Errors

DMARC p=none — You're Monitoring But Not Protected

p=none means you’re collecting reports — not blocking spoofed mail. Start here — then move to quarantine or reject after you trust your senders.

What p=none does

Collects aggregate reports so you see who sends as you. Doesn’t block or quarantine — visibility without risk.

When to stay vs move

Stay on none for 2–4 weeks while you learn your traffic. Move to p=quarantine when reports look clean — then p=reject when you’re brave.

Fix it step by step

Step 1 Add rua=mailto:… to your DMARC record if missing — you need reports before upgrading
Step 2 Paste aggregate XML into DomainPreflight DMARC Report Analyzer
Step 3 Fix any senders failing alignment before you enforce
Step 4 After 2–4 weeks of clean reports → change p=none to p=quarantine
Step 5 Monitor for a week → if clean, move toward p=reject
Step 6 Run DNS Preflight to confirm the new policy is live

Open the DMARC Report Analyzer

DMARC Report Analyzer →

FAQ

Is DMARC p=none bad?

Not for the first weeks — it’s the right starting point. Bad if you stay forever with no enforcement.

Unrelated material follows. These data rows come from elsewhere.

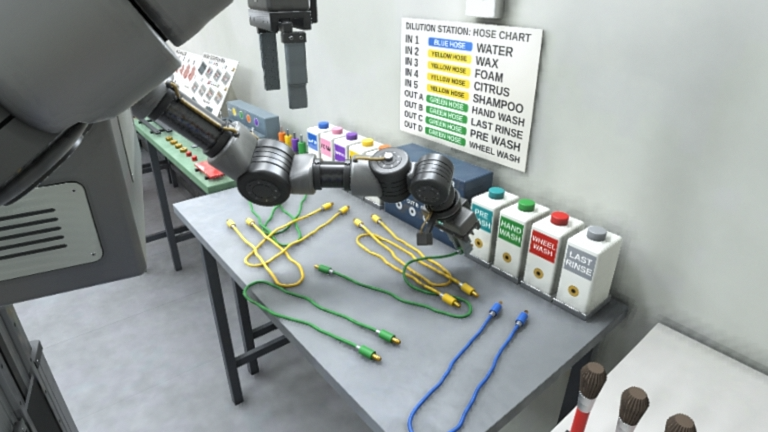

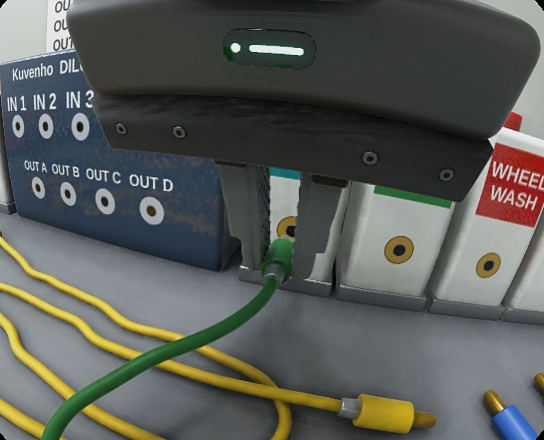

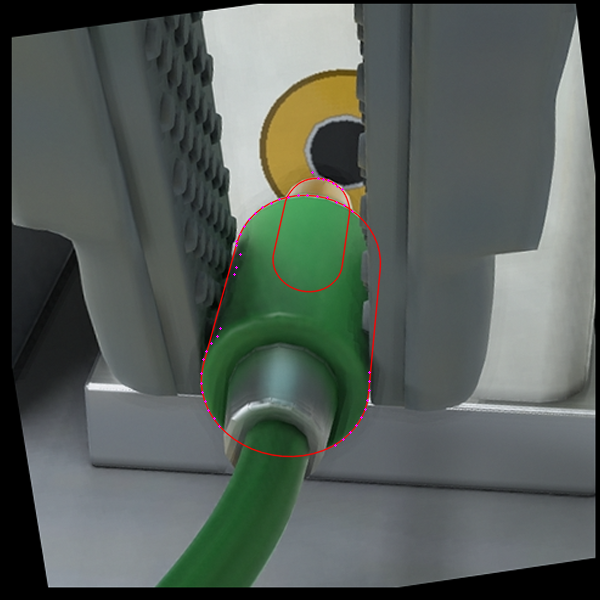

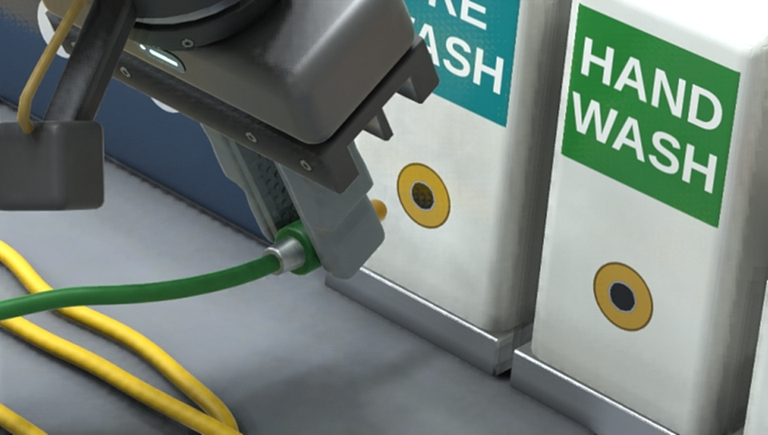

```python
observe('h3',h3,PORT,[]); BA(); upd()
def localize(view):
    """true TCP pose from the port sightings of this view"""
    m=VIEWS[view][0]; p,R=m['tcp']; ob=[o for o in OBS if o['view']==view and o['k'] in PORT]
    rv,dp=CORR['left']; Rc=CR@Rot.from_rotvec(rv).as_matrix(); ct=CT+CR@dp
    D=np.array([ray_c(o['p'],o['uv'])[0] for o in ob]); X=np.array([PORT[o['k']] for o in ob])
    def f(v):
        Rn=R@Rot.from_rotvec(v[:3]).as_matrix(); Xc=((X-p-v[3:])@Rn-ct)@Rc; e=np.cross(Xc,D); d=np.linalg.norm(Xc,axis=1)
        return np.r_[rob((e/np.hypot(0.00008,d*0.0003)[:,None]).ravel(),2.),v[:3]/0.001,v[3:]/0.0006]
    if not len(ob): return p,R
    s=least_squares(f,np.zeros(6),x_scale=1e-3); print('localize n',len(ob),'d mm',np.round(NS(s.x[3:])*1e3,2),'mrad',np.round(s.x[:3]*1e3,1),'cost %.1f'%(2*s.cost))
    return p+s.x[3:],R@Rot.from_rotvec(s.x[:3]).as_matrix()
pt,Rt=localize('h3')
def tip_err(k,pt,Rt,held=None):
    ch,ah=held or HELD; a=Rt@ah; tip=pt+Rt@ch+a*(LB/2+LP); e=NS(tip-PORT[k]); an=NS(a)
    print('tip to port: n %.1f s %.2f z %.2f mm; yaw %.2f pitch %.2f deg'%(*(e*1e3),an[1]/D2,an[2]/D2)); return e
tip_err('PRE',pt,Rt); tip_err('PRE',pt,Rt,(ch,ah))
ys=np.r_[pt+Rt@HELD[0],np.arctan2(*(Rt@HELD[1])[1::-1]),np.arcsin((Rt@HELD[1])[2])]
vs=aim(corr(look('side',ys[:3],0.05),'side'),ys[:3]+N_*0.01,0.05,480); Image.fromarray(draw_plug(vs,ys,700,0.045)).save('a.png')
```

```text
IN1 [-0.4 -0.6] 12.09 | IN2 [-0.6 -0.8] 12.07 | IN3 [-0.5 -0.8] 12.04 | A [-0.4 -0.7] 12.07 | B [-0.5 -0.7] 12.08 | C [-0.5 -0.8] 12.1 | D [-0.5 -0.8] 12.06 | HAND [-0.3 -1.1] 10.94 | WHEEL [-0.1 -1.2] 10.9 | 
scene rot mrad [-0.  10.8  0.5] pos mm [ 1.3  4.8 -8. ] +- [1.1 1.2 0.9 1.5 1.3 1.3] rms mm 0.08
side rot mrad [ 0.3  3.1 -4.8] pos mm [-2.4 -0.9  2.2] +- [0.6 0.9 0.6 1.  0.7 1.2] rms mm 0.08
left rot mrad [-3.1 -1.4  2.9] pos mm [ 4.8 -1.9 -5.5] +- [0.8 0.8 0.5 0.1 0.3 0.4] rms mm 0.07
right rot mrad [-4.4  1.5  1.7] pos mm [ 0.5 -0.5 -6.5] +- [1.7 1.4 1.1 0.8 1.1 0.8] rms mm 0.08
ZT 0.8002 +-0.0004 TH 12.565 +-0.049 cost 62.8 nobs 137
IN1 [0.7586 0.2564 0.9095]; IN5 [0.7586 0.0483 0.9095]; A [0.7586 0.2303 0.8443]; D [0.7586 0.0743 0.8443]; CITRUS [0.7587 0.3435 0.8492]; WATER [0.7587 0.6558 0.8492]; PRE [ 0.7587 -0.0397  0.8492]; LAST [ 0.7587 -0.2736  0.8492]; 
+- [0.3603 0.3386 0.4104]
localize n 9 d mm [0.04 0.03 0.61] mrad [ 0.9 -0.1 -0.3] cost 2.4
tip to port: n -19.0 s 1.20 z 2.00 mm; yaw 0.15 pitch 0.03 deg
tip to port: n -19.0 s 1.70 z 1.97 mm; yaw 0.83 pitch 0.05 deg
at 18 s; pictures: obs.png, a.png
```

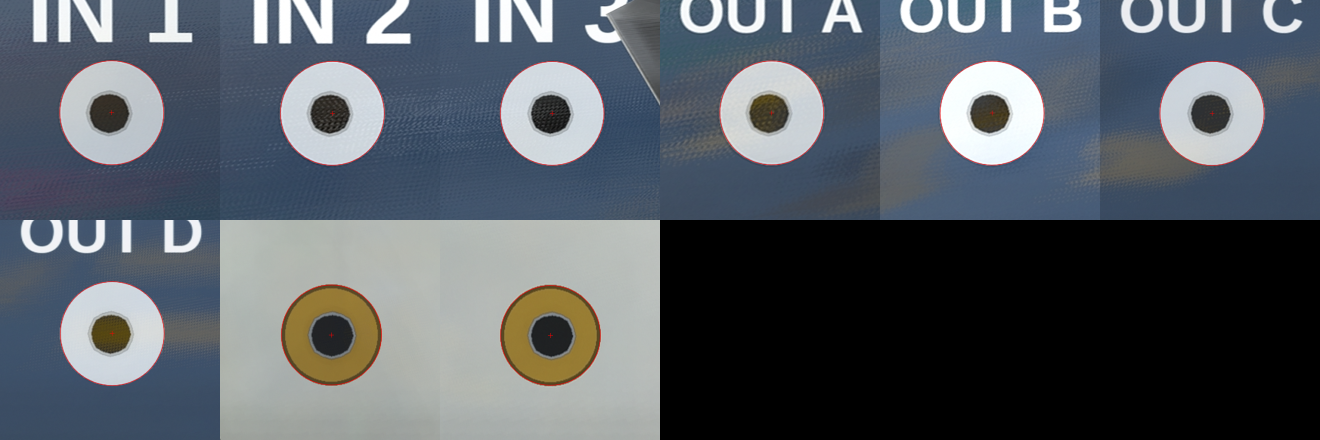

Can attackers spoof me with p=none?

Yes — none doesn’t block. Reports show abuse — they don’t stop it.

How do I get aggregate reports?

Add rua=mailto:dmarc@yourdomain.com to DMARC — big providers send daily XML zips.

When is it safe to move to p=reject?

After weeks of reports showing legit senders aligned — use the analyzer to verify.

Will p=reject break my mail?

Only if you still have unaligned legit senders. Fix alignment at none first — then enforce.